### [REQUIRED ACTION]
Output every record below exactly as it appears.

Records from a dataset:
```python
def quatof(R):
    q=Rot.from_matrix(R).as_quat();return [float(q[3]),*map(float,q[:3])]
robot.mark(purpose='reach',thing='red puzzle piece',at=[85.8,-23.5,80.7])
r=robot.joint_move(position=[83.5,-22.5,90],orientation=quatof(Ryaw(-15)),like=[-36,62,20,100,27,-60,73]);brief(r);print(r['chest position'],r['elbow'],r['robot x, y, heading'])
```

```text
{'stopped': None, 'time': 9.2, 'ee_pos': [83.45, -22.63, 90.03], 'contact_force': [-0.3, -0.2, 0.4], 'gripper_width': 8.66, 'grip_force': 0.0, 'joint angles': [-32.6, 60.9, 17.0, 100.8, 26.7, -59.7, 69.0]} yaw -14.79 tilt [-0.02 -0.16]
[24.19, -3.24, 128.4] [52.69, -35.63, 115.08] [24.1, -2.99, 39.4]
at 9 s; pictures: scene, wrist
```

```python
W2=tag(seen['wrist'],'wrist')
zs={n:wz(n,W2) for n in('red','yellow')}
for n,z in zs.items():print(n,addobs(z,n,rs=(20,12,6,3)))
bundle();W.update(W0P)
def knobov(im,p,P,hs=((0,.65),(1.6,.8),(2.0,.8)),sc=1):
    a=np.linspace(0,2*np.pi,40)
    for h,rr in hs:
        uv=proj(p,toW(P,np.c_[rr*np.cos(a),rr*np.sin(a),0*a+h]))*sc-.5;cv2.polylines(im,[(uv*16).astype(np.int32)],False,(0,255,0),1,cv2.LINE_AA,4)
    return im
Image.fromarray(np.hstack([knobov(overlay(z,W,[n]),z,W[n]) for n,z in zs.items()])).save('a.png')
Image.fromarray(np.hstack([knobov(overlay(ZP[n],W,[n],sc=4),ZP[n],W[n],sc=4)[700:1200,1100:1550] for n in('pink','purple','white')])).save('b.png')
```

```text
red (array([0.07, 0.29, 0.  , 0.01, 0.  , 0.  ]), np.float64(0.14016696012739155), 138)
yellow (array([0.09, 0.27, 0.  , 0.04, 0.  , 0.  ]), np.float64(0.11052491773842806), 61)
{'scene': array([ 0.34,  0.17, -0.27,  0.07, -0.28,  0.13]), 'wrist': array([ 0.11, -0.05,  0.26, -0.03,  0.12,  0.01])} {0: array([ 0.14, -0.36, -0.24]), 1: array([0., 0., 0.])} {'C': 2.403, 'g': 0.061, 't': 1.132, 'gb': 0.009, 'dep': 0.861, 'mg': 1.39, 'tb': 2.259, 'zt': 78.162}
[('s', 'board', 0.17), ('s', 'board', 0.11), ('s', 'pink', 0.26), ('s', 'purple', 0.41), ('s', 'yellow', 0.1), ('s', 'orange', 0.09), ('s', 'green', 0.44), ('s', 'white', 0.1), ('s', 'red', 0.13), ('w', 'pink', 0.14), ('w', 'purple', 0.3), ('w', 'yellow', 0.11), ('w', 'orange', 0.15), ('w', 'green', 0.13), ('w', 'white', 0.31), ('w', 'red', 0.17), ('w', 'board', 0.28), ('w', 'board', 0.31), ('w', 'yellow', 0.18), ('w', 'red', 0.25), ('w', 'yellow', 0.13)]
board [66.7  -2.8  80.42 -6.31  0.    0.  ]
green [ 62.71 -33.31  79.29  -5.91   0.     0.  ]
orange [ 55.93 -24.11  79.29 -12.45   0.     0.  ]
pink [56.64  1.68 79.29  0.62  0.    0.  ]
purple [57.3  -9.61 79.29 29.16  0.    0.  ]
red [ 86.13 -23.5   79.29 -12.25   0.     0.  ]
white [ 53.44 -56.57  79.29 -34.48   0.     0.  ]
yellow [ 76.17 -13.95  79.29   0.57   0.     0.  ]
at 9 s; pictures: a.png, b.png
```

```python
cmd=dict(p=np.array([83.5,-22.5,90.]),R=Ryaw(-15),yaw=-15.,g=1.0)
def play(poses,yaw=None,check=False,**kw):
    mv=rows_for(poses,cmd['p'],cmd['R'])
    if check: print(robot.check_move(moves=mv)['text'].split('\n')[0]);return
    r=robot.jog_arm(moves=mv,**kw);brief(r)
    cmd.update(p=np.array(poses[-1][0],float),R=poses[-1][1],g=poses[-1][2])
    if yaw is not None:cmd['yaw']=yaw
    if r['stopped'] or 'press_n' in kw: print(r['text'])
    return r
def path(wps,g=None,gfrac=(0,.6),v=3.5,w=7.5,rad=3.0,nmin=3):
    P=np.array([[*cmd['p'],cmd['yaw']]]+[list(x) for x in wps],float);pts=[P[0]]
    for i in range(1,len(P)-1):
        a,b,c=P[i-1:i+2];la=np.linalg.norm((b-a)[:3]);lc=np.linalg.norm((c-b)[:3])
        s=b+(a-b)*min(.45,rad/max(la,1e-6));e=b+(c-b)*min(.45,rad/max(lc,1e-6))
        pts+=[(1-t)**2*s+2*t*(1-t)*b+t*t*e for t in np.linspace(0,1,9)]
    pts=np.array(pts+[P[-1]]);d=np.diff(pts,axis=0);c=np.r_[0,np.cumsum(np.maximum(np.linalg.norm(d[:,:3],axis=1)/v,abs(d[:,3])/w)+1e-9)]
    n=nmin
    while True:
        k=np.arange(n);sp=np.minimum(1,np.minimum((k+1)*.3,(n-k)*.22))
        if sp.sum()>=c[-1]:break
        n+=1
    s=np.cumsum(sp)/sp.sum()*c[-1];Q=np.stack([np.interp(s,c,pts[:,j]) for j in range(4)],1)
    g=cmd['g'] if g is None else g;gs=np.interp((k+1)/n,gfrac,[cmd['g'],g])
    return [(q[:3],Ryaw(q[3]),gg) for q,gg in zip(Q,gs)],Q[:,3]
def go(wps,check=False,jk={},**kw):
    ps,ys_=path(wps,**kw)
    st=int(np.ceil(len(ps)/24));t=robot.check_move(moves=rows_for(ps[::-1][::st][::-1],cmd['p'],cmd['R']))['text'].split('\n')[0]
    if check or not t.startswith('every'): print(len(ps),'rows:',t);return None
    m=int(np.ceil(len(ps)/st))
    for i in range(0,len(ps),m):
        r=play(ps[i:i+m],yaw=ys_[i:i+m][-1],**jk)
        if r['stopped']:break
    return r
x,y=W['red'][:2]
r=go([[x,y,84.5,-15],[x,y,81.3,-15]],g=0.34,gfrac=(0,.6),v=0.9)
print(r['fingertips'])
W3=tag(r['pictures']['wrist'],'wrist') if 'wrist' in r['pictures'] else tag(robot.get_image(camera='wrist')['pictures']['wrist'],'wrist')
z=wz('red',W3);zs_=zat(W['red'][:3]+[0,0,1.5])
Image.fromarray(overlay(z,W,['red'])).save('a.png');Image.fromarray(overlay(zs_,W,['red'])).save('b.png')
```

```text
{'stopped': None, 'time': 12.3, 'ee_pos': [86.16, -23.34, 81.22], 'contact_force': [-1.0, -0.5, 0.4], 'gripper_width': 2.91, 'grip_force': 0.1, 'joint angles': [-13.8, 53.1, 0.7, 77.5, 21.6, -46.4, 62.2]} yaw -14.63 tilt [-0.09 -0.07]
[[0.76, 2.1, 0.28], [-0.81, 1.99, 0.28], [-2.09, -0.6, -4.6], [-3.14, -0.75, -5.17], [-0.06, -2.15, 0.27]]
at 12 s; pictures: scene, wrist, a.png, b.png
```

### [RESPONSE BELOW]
```python
def quatof(R):
    q=Rot.from_matrix(R).as_quat();return [float(q[3]),*map(float,q[:3])]
robot.mark(purpose='reach',thing='red puzzle piece',at=[85.8,-23.5,80.7])
r=robot.joint_move(position=[83.5,-22.5,90],orientation=quatof(Ryaw(-15)),like=[-36,62,20,100,27,-60,73]);brief(r);print(r['chest position'],r['elbow'],r['robot x, y, heading'])
```

```text
{'stopped': None, 'time': 9.2, 'ee_pos': [83.45, -22.63, 90.03], 'contact_force': [-0.3, -0.2, 0.4], 'gripper_width': 8.66, 'grip_force': 0.0, 'joint angles': [-32.6, 60.9, 17.0, 100.8, 26.7, -59.7, 69.0]} yaw -14.79 tilt [-0.02 -0.16]
[24.19, -3.24, 128.4] [52.69, -35.63, 115.08] [24.1, -2.99, 39.4]
at 9 s; pictures: scene, wrist
```

```python
W2=tag(seen['wrist'],'wrist')
zs={n:wz(n,W2) for n in('red','yellow')}
for n,z in zs.items():print(n,addobs(z,n,rs=(20,12,6,3)))
bundle();W.update(W0P)
def knobov(im,p,P,hs=((0,.65),(1.6,.8),(2.0,.8)),sc=1):
    a=np.linspace(0,2*np.pi,40)
    for h,rr in hs:
        uv=proj(p,toW(P,np.c_[rr*np.cos(a),rr*np.sin(a),0*a+h]))*sc-.5;cv2.polylines(im,[(uv*16).astype(np.int32)],False,(0,255,0),1,cv2.LINE_AA,4)
    return im
Image.fromarray(np.hstack([knobov(overlay(z,W,[n]),z,W[n]) for n,z in zs.items()])).save('a.png')
Image.fromarray(np.hstack([knobov(overlay(ZP[n],W,[n],sc=4),ZP[n],W[n],sc=4)[700:1200,1100:1550] for n in('pink','purple','white')])).save('b.png')
```

```text
red (array([0.07, 0.29, 0.  , 0.01, 0.  , 0.  ]), np.float64(0.14016696012739155), 138)
yellow (array([0.09, 0.27, 0.  , 0.04, 0.  , 0.  ]), np.float64(0.11052491773842806), 61)
{'scene': array([ 0.34,  0.17, -0.27,  0.07, -0.28,  0.13]), 'wrist': array([ 0.11, -0.05,  0.26, -0.03,  0.12,  0.01])} {0: array([ 0.14, -0.36, -0.24]), 1: array([0., 0., 0.])} {'C': 2.403, 'g': 0.061, 't': 1.132, 'gb': 0.009, 'dep': 0.861, 'mg': 1.39, 'tb': 2.259, 'zt': 78.162}
[('s', 'board', 0.17), ('s', 'board', 0.11), ('s', 'pink', 0.26), ('s', 'purple', 0.41), ('s', 'yellow', 0.1), ('s', 'orange', 0.09), ('s', 'green', 0.44), ('s', 'white', 0.1), ('s', 'red', 0.13), ('w', 'pink', 0.14), ('w', 'purple', 0.3), ('w', 'yellow', 0.11), ('w', 'orange', 0.15), ('w', 'green', 0.13), ('w', 'white', 0.31), ('w', 'red', 0.17), ('w', 'board', 0.28), ('w', 'board', 0.31), ('w', 'yellow', 0.18), ('w', 'red', 0.25), ('w', 'yellow', 0.13)]
board [66.7  -2.8  80.42 -6.31  0.    0.  ]
green [ 62.71 -33.31  79.29  -5.91   0.     0.  ]
orange [ 55.93 -24.11  79.29 -12.45   0.     0.  ]
pink [56.64  1.68 79.29  0.62  0.    0.  ]
purple [57.3  -9.61 79.29 29.16  0.    0.  ]
red [ 86.13 -23.5   79.29 -12.25   0.     0.  ]
white [ 53.44 -56.57  79.29 -34.48   0.     0.  ]
yellow [ 76.17 -13.95  79.29   0.57   0.     0.  ]
at 9 s; pictures: a.png, b.png
```

```python
cmd=dict(p=np.array([83.5,-22.5,90.]),R=Ryaw(-15),yaw=-15.,g=1.0)
def play(poses,yaw=None,check=False,**kw):
    mv=rows_for(poses,cmd['p'],cmd['R'])
    if check: print(robot.check_move(moves=mv)['text'].split('\n')[0]);return
    r=robot.jog_arm(moves=mv,**kw);brief(r)
    cmd.update(p=np.array(poses[-1][0],float),R=poses[-1][1],g=poses[-1][2])
    if yaw is not None:cmd['yaw']=yaw
    if r['stopped'] or 'press_n' in kw: print(r['text'])
    return r
def path(wps,g=None,gfrac=(0,.6),v=3.5,w=7.5,rad=3.0,nmin=3):
    P=np.array([[*cmd['p'],cmd['yaw']]]+[list(x) for x in wps],float);pts=[P[0]]
    for i in range(1,len(P)-1):
        a,b,c=P[i-1:i+2];la=np.linalg.norm((b-a)[:3]);lc=np.linalg.norm((c-b)[:3])
        s=b+(a-b)*min(.45,rad/max(la,1e-6));e=b+(c-b)*min(.45,rad/max(lc,1e-6))
        pts+=[(1-t)**2*s+2*t*(1-t)*b+t*t*e for t in np.linspace(0,1,9)]
    pts=np.array(pts+[P[-1]]);d=np.diff(pts,axis=0);c=np.r_[0,np.cumsum(np.maximum(np.linalg.norm(d[:,:3],axis=1)/v,abs(d[:,3])/w)+1e-9)]
    n=nmin
    while True:
        k=np.arange(n);sp=np.minimum(1,np.minimum((k+1)*.3,(n-k)*.22))
        if sp.sum()>=c[-1]:break
        n+=1
    s=np.cumsum(sp)/sp.sum()*c[-1];Q=np.stack([np.interp(s,c,pts[:,j]) for j in range(4)],1)
    g=cmd['g'] if g is None else g;gs=np.interp((k+1)/n,gfrac,[cmd['g'],g])
    return [(q[:3],Ryaw(q[3]),gg) for q,gg in zip(Q,gs)],Q[:,3]
def go(wps,check=False,jk={},**kw):
    ps,ys_=path(wps,**kw)
    st=int(np.ceil(len(ps)/24));t=robot.check_move(moves=rows_for(ps[::-1][::st][::-1],cmd['p'],cmd['R']))['text'].split('\n')[0]
    if check or not t.startswith('every'): print(len(ps),'rows:',t);return None
    m=int(np.ceil(len(ps)/st))
    for i in range(0,len(ps),m):
        r=play(ps[i:i+m],yaw=ys_[i:i+m][-1],**jk)
        if r['stopped']:break
    return r
x,y=W['red'][:2]
r=go([[x,y,84.5,-15],[x,y,81.3,-15]],g=0.34,gfrac=(0,.6),v=0.9)
print(r['fingertips'])
W3=tag(r['pictures']['wrist'],'wrist') if 'wrist' in r['pictures'] else tag(robot.get_image(camera='wrist')['pictures']['wrist'],'wrist')
z=wz('red',W3);zs_=zat(W['red'][:3]+[0,0,1.5])
Image.fromarray(overlay(z,W,['red'])).save('a.png');Image.fromarray(overlay(zs_,W,['red'])).save('b.png')
```

```text
{'stopped': None, 'time': 12.3, 'ee_pos': [86.16, -23.34, 81.22], 'contact_force': [-1.0, -0.5, 0.4], 'gripper_width': 2.91, 'grip_force': 0.1, 'joint angles': [-13.8, 53.1, 0.7, 77.5, 21.6, -46.4, 62.2]} yaw -14.63 tilt [-0.09 -0.07]
[[0.76, 2.1, 0.28], [-0.81, 1.99, 0.28], [-2.09, -0.6, -4.6], [-3.14, -0.75, -5.17], [-0.06, -2.15, 0.27]]
at 12 s; pictures: scene, wrist, a.png, b.png
```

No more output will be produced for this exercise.